Credit for the Program that Inspired my Version goes to Joanna Axelrod (Escondido PL) and Jennifer Lawson (San Diego PL)'s presentation for the California Library Association. Click on the link to see their version (and some other super fun sounding programs for teens).
I was needing some programs to reach out to the 6-12 year old age range, so I adapted the original for teens. I have had dismal success getting school-agers for programming during the school year (outside of school visits to the library or vice versa), even during school breaks, so this year I really wanted to see what sorts of things interest them enough that they might come to something not on summer vacation.
The only things I purchased for this program were: a hula hoop ($8 at WalMart), fortune cookies (though had I planned ahead, I probably could have gotten one of the multitude of Chinese/Japanese restaurants around to donate some), and some stretchy cord for making the masks.

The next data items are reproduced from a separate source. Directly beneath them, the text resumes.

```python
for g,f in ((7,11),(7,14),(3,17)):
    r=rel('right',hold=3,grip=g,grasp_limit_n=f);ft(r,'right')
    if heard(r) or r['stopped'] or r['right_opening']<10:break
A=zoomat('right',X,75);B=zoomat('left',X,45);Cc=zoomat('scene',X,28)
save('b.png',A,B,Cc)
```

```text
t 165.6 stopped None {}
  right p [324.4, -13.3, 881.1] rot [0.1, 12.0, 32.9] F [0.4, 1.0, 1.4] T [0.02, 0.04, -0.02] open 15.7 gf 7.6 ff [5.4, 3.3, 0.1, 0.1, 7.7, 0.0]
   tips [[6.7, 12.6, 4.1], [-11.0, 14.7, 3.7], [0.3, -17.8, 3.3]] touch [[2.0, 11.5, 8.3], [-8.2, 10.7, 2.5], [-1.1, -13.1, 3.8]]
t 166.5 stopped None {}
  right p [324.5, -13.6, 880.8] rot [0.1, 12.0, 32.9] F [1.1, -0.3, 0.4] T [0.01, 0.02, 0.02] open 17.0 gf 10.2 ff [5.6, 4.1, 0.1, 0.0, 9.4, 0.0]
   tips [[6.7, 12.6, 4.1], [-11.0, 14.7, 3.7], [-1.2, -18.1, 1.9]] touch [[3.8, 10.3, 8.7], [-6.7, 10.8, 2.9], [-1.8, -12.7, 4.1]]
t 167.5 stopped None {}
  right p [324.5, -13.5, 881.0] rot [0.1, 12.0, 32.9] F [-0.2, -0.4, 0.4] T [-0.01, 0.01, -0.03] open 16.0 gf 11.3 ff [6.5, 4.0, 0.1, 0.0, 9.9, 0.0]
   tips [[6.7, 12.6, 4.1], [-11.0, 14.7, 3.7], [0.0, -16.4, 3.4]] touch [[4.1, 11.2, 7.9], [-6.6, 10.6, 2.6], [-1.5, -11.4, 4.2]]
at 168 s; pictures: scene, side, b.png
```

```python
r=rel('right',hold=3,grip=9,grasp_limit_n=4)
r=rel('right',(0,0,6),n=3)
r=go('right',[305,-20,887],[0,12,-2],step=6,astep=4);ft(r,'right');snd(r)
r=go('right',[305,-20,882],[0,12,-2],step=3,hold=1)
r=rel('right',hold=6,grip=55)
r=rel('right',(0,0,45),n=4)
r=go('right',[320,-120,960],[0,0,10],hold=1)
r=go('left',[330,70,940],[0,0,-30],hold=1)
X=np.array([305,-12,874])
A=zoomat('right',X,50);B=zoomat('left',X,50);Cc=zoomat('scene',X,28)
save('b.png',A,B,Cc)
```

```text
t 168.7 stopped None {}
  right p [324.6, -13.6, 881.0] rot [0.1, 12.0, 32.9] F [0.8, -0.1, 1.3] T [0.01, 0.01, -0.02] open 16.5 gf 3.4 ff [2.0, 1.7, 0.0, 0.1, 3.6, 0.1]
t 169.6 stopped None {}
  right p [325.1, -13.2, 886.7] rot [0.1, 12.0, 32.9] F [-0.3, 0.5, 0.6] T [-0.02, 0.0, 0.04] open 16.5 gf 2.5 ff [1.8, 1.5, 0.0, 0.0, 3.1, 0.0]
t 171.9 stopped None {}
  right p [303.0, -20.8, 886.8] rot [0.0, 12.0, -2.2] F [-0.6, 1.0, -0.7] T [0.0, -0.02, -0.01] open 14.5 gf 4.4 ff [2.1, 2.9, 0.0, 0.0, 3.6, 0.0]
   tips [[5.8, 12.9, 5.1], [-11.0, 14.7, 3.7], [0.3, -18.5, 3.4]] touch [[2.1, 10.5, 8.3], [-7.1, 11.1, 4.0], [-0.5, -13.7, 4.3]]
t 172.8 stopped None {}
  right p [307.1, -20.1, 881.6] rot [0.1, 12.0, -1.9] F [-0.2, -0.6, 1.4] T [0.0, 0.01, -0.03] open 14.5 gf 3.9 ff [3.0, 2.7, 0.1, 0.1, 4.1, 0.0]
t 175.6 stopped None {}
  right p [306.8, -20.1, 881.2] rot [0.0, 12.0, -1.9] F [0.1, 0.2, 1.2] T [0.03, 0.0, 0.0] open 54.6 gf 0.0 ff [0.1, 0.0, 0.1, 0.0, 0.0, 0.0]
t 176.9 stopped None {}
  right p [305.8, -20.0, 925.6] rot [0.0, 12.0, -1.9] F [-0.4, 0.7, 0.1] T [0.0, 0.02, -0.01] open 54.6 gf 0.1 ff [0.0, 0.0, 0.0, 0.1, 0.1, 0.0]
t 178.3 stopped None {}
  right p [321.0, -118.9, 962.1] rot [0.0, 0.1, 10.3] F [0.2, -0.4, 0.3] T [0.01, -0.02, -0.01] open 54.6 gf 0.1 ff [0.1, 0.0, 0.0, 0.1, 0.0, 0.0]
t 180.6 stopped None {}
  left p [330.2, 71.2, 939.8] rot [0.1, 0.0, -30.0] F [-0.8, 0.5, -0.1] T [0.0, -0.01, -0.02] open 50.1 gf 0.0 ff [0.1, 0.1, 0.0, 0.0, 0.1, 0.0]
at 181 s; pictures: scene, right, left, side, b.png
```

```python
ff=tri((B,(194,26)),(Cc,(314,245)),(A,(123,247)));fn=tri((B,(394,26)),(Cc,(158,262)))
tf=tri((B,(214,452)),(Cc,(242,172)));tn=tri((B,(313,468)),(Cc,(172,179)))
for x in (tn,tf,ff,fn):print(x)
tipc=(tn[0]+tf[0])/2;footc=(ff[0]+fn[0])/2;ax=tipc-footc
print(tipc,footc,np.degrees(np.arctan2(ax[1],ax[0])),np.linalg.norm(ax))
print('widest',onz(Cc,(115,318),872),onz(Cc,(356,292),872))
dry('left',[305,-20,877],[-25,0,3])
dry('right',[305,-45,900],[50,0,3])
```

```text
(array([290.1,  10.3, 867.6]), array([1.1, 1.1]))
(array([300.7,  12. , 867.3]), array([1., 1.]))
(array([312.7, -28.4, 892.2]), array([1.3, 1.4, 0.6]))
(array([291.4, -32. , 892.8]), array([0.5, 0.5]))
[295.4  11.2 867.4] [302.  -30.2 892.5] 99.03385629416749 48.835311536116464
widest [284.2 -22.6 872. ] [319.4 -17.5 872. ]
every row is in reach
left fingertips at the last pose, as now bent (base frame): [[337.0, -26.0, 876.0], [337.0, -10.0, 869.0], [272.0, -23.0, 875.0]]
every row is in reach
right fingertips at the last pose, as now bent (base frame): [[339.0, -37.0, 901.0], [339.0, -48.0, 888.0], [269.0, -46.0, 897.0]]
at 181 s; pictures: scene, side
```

|Kids discovering the treasure in the Feely Box|
So without further ado: the program!
As the kids arrived, they chose a ninja mask to color, cut, and wear. Teen volunteers were indispensable tools to have! After 15 minutes, most of the kids were done, so I gathered up the rest to explain what they'd be doing.
I had 4 teens helping. Each teen was a team leader. Teams, as their first jobs, introduced themselves to each other and came up with a team name. We had some standards, like Kung Fu Ninjas, but more creative ones too, like Pajama Ninjas. The kids sort of sorted themselves into groups. I let siblings and friends and whatnot stay together and tried to match like kids with like kids for the rest. We had teams of 4 or 5.
The teams worked at their own pace and rotated through the following stations:
Ninja Skill 1: Patience. Activity: Playing Card Towers
- At this station, teams attempted to build the tallest playing card tower they could before moving on. Most of the kids could hardly get one layer, so really it was more like "can we make more than two cards stand up together" than building a tower. But I was impressed with their patience.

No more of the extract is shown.